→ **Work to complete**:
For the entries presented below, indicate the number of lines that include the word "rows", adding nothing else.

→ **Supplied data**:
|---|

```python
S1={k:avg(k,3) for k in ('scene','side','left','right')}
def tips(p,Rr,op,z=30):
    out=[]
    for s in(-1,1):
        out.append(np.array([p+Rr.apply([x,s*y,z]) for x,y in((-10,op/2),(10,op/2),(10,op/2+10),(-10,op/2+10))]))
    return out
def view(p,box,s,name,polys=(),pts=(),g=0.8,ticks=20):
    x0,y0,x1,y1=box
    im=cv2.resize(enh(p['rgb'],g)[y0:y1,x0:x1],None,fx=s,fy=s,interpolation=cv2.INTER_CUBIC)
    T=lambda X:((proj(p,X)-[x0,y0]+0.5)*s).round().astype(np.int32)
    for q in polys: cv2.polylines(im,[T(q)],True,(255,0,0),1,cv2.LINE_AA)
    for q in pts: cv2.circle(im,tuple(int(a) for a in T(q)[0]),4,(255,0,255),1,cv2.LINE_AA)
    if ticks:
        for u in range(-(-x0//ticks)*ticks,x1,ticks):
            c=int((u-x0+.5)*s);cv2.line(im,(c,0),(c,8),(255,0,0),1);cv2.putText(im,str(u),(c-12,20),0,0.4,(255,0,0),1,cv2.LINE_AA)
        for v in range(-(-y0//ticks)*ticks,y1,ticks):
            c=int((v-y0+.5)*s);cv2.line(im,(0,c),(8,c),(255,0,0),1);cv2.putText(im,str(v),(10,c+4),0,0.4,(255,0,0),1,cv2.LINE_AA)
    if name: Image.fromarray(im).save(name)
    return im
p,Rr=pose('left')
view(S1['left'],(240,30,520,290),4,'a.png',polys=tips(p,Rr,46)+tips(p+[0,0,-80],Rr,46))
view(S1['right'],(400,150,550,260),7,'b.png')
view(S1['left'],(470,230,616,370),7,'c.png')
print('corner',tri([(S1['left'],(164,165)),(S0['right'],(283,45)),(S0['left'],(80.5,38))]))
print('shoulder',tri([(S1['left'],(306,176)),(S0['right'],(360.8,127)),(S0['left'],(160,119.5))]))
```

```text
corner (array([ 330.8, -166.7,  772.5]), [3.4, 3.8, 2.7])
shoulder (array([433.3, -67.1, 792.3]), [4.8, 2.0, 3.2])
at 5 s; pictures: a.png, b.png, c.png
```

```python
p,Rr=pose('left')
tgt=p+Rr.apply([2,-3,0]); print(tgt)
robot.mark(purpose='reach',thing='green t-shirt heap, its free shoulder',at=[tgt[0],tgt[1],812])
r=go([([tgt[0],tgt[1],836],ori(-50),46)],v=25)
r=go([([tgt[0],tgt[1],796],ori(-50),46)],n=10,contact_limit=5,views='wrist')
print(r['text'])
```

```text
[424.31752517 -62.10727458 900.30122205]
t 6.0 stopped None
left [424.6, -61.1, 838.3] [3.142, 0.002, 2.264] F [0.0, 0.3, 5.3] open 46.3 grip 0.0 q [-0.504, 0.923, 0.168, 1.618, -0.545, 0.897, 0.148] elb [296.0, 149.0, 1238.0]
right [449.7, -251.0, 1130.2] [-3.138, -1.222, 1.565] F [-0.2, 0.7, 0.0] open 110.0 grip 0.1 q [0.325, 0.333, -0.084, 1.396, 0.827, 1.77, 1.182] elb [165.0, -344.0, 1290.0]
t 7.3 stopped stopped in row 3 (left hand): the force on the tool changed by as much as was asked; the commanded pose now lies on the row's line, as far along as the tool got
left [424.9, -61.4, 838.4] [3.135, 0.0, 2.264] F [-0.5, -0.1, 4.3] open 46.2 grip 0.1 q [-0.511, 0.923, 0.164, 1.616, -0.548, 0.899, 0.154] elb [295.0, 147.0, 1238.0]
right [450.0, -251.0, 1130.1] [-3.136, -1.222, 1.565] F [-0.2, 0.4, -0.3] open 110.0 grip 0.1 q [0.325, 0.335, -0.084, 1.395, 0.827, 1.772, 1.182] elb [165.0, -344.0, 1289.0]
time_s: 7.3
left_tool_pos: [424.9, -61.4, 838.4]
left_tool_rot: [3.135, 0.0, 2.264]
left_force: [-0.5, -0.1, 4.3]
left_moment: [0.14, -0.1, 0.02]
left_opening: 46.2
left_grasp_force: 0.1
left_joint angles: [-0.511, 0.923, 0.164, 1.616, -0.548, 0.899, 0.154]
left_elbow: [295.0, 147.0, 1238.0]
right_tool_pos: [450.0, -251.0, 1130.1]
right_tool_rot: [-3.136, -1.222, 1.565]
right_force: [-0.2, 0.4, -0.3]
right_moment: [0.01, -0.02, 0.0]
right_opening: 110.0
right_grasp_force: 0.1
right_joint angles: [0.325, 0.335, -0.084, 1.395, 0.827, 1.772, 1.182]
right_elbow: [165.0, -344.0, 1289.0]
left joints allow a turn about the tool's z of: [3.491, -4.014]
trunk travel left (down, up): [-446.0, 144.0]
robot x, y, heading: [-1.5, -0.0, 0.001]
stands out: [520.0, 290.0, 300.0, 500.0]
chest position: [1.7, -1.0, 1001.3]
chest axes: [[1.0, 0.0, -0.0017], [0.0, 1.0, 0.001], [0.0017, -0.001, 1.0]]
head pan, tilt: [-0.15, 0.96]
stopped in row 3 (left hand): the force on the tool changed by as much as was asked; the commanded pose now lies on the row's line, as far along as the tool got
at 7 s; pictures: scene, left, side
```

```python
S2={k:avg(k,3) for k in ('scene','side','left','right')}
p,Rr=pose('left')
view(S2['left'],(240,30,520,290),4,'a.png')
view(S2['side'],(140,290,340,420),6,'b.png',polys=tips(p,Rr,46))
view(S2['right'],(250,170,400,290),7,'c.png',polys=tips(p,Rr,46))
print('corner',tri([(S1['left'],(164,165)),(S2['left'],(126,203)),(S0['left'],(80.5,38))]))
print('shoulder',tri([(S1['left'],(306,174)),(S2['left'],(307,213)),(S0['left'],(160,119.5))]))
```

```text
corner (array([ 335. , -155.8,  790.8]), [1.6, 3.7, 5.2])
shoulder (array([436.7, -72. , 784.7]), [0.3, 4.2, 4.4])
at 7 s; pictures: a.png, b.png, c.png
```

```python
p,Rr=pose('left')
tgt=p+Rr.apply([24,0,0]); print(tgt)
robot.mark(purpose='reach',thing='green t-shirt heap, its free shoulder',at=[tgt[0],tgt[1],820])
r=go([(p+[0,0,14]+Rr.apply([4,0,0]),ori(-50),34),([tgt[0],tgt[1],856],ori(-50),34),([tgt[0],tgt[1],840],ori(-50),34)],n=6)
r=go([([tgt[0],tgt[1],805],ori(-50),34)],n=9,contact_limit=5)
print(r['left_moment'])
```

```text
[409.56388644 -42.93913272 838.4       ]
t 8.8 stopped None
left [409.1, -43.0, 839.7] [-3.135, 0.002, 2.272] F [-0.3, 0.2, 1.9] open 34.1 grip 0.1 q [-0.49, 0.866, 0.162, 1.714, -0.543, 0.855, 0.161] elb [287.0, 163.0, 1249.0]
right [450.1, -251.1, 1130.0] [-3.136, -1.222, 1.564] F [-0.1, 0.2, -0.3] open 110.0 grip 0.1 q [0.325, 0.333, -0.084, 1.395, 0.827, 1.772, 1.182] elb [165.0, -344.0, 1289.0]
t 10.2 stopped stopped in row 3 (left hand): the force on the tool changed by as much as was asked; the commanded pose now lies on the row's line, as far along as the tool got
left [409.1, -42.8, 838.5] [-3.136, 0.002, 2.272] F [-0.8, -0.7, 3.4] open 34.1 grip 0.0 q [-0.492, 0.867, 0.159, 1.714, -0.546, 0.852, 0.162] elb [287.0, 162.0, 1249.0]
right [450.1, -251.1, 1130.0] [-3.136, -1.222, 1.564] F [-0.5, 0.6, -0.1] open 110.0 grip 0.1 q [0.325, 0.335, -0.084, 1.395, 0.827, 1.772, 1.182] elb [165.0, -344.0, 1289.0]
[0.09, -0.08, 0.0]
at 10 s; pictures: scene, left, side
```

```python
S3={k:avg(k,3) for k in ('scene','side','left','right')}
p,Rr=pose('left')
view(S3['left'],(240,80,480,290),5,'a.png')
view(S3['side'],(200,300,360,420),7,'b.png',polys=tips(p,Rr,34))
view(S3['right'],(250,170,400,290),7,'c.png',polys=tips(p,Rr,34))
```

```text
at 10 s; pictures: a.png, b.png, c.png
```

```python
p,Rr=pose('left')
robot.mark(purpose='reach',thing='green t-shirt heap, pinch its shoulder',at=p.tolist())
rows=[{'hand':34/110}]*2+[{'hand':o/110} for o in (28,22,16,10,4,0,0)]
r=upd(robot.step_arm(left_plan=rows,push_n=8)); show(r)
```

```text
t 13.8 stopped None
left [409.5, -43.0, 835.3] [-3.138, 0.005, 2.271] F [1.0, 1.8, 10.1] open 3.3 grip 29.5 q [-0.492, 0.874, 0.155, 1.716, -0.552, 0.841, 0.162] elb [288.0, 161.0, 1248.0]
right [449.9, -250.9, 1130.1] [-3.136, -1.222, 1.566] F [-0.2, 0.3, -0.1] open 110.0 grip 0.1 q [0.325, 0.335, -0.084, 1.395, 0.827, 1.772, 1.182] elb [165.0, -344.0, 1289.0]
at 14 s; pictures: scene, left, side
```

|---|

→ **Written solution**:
2